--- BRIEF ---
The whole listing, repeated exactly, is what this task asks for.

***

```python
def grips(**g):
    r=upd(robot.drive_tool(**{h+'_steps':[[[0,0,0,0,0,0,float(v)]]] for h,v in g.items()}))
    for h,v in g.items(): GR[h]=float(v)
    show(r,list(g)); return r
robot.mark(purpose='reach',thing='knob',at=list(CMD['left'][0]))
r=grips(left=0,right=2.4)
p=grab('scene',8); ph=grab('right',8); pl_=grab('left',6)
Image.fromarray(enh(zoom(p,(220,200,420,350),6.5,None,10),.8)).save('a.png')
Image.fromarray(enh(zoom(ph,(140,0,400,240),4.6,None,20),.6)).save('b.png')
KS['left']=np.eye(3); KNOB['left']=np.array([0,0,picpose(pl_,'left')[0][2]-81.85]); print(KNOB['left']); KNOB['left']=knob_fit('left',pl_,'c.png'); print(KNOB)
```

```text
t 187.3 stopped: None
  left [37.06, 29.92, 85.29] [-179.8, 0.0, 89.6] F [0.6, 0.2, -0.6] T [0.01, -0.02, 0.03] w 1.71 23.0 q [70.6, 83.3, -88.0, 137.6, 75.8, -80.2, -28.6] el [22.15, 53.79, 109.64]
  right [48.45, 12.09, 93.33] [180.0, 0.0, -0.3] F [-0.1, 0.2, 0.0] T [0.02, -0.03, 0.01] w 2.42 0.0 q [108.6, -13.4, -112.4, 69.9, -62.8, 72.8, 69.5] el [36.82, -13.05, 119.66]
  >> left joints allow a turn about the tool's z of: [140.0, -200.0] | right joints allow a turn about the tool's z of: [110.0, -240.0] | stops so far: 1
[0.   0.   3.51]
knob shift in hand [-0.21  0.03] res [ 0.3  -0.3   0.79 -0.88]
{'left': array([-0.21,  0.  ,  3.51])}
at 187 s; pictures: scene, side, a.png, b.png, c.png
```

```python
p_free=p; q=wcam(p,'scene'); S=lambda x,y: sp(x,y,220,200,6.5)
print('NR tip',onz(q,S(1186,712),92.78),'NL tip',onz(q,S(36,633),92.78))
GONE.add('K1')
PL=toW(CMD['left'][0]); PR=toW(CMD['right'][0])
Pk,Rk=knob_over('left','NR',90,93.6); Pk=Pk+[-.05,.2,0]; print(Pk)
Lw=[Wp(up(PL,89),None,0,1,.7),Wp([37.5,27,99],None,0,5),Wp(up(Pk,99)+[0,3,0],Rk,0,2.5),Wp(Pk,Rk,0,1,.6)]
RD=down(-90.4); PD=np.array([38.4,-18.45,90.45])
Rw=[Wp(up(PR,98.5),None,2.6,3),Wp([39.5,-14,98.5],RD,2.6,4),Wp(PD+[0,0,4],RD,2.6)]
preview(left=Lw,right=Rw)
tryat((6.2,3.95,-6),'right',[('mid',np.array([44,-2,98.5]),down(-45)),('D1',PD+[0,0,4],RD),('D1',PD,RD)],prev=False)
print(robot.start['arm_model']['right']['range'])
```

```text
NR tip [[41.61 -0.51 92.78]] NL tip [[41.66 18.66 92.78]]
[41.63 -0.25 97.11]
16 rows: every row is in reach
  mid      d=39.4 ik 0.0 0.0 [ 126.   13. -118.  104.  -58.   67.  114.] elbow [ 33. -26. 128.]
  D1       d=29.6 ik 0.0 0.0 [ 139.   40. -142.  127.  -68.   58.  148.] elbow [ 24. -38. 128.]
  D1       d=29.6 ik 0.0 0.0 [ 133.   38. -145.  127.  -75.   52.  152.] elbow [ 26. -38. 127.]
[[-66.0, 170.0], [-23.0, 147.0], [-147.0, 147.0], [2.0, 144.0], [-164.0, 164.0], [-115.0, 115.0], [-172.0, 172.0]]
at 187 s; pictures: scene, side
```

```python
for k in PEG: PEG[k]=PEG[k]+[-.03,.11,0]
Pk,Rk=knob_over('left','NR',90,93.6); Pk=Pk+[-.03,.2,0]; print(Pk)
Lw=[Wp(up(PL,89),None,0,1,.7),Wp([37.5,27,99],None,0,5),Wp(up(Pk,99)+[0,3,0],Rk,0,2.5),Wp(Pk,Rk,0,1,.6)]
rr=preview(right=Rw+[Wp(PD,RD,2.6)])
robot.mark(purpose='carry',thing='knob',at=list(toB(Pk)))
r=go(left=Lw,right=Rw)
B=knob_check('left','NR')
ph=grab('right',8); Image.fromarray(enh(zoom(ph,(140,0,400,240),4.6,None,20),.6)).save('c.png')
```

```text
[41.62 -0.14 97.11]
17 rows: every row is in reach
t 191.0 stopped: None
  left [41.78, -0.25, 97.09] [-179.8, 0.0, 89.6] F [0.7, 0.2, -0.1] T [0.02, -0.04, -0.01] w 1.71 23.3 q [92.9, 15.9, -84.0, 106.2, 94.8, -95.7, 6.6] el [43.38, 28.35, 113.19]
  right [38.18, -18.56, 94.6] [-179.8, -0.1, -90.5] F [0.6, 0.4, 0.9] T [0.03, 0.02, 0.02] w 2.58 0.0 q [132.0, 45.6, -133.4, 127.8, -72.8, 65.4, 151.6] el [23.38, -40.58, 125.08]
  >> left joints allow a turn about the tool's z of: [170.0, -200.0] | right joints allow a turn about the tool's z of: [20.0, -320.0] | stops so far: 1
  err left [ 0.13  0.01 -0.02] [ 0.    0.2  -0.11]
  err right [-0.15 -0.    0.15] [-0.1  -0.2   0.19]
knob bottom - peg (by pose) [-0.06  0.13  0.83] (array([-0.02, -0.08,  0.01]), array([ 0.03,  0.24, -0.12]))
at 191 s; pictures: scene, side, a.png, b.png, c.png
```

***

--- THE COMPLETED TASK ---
```python
def grips(**g):
    r=upd(robot.drive_tool(**{h+'_steps':[[[0,0,0,0,0,0,float(v)]]] for h,v in g.items()}))
    for h,v in g.items(): GR[h]=float(v)
    show(r,list(g)); return r
robot.mark(purpose='reach',thing='knob',at=list(CMD['left'][0]))
r=grips(left=0,right=2.4)
p=grab('scene',8); ph=grab('right',8); pl_=grab('left',6)
Image.fromarray(enh(zoom(p,(220,200,420,350),6.5,None,10),.8)).save('a.png')
Image.fromarray(enh(zoom(ph,(140,0,400,240),4.6,None,20),.6)).save('b.png')
KS['left']=np.eye(3); KNOB['left']=np.array([0,0,picpose(pl_,'left')[0][2]-81.85]); print(KNOB['left']); KNOB['left']=knob_fit('left',pl_,'c.png'); print(KNOB)
```

```text
t 187.3 stopped: None
  left [37.06, 29.92, 85.29] [-179.8, 0.0, 89.6] F [0.6, 0.2, -0.6] T [0.01, -0.02, 0.03] w 1.71 23.0 q [70.6, 83.3, -88.0, 137.6, 75.8, -80.2, -28.6] el [22.15, 53.79, 109.64]
  right [48.45, 12.09, 93.33] [180.0, 0.0, -0.3] F [-0.1, 0.2, 0.0] T [0.02, -0.03, 0.01] w 2.42 0.0 q [108.6, -13.4, -112.4, 69.9, -62.8, 72.8, 69.5] el [36.82, -13.05, 119.66]
  >> left joints allow a turn about the tool's z of: [140.0, -200.0] | right joints allow a turn about the tool's z of: [110.0, -240.0] | stops so far: 1
[0.   0.   3.51]
knob shift in hand [-0.21  0.03] res [ 0.3  -0.3   0.79 -0.88]
{'left': array([-0.21,  0.  ,  3.51])}
at 187 s; pictures: scene, side, a.png, b.png, c.png
```

```python
p_free=p; q=wcam(p,'scene'); S=lambda x,y: sp(x,y,220,200,6.5)
print('NR tip',onz(q,S(1186,712),92.78),'NL tip',onz(q,S(36,633),92.78))
GONE.add('K1')
PL=toW(CMD['left'][0]); PR=toW(CMD['right'][0])
Pk,Rk=knob_over('left','NR',90,93.6); Pk=Pk+[-.05,.2,0]; print(Pk)
Lw=[Wp(up(PL,89),None,0,1,.7),Wp([37.5,27,99],None,0,5),Wp(up(Pk,99)+[0,3,0],Rk,0,2.5),Wp(Pk,Rk,0,1,.6)]
RD=down(-90.4); PD=np.array([38.4,-18.45,90.45])
Rw=[Wp(up(PR,98.5),None,2.6,3),Wp([39.5,-14,98.5],RD,2.6,4),Wp(PD+[0,0,4],RD,2.6)]
preview(left=Lw,right=Rw)
tryat((6.2,3.95,-6),'right',[('mid',np.array([44,-2,98.5]),down(-45)),('D1',PD+[0,0,4],RD),('D1',PD,RD)],prev=False)
print(robot.start['arm_model']['right']['range'])
```

```text
NR tip [[41.61 -0.51 92.78]] NL tip [[41.66 18.66 92.78]]
[41.63 -0.25 97.11]
16 rows: every row is in reach
  mid      d=39.4 ik 0.0 0.0 [ 126.   13. -118.  104.  -58.   67.  114.] elbow [ 33. -26. 128.]
  D1       d=29.6 ik 0.0 0.0 [ 139.   40. -142.  127.  -68.   58.  148.] elbow [ 24. -38. 128.]
  D1       d=29.6 ik 0.0 0.0 [ 133.   38. -145.  127.  -75.   52.  152.] elbow [ 26. -38. 127.]
[[-66.0, 170.0], [-23.0, 147.0], [-147.0, 147.0], [2.0, 144.0], [-164.0, 164.0], [-115.0, 115.0], [-172.0, 172.0]]
at 187 s; pictures: scene, side
```

```python
for k in PEG: PEG[k]=PEG[k]+[-.03,.11,0]
Pk,Rk=knob_over('left','NR',90,93.6); Pk=Pk+[-.03,.2,0]; print(Pk)
Lw=[Wp(up(PL,89),None,0,1,.7),Wp([37.5,27,99],None,0,5),Wp(up(Pk,99)+[0,3,0],Rk,0,2.5),Wp(Pk,Rk,0,1,.6)]
rr=preview(right=Rw+[Wp(PD,RD,2.6)])
robot.mark(purpose='carry',thing='knob',at=list(toB(Pk)))
r=go(left=Lw,right=Rw)
B=knob_check('left','NR')
ph=grab('right',8); Image.fromarray(enh(zoom(ph,(140,0,400,240),4.6,None,20),.6)).save('c.png')
```

```text
[41.62 -0.14 97.11]
17 rows: every row is in reach
t 191.0 stopped: None
  left [41.78, -0.25, 97.09] [-179.8, 0.0, 89.6] F [0.7, 0.2, -0.1] T [0.02, -0.04, -0.01] w 1.71 23.3 q [92.9, 15.9, -84.0, 106.2, 94.8, -95.7, 6.6] el [43.38, 28.35, 113.19]
  right [38.18, -18.56, 94.6] [-179.8, -0.1, -90.5] F [0.6, 0.4, 0.9] T [0.03, 0.02, 0.02] w 2.58 0.0 q [132.0, 45.6, -133.4, 127.8, -72.8, 65.4, 151.6] el [23.38, -40.58, 125.08]
  >> left joints allow a turn about the tool's z of: [170.0, -200.0] | right joints allow a turn about the tool's z of: [20.0, -320.0] | stops so far: 1
  err left [ 0.13  0.01 -0.02] [ 0.    0.2  -0.11]
  err right [-0.15 -0.    0.15] [-0.1  -0.2   0.19]
knob bottom - peg (by pose) [-0.06  0.13  0.83] (array([-0.02, -0.08,  0.01]), array([ 0.03,  0.24, -0.12]))
at 191 s; pictures: scene, side, a.png, b.png, c.png
```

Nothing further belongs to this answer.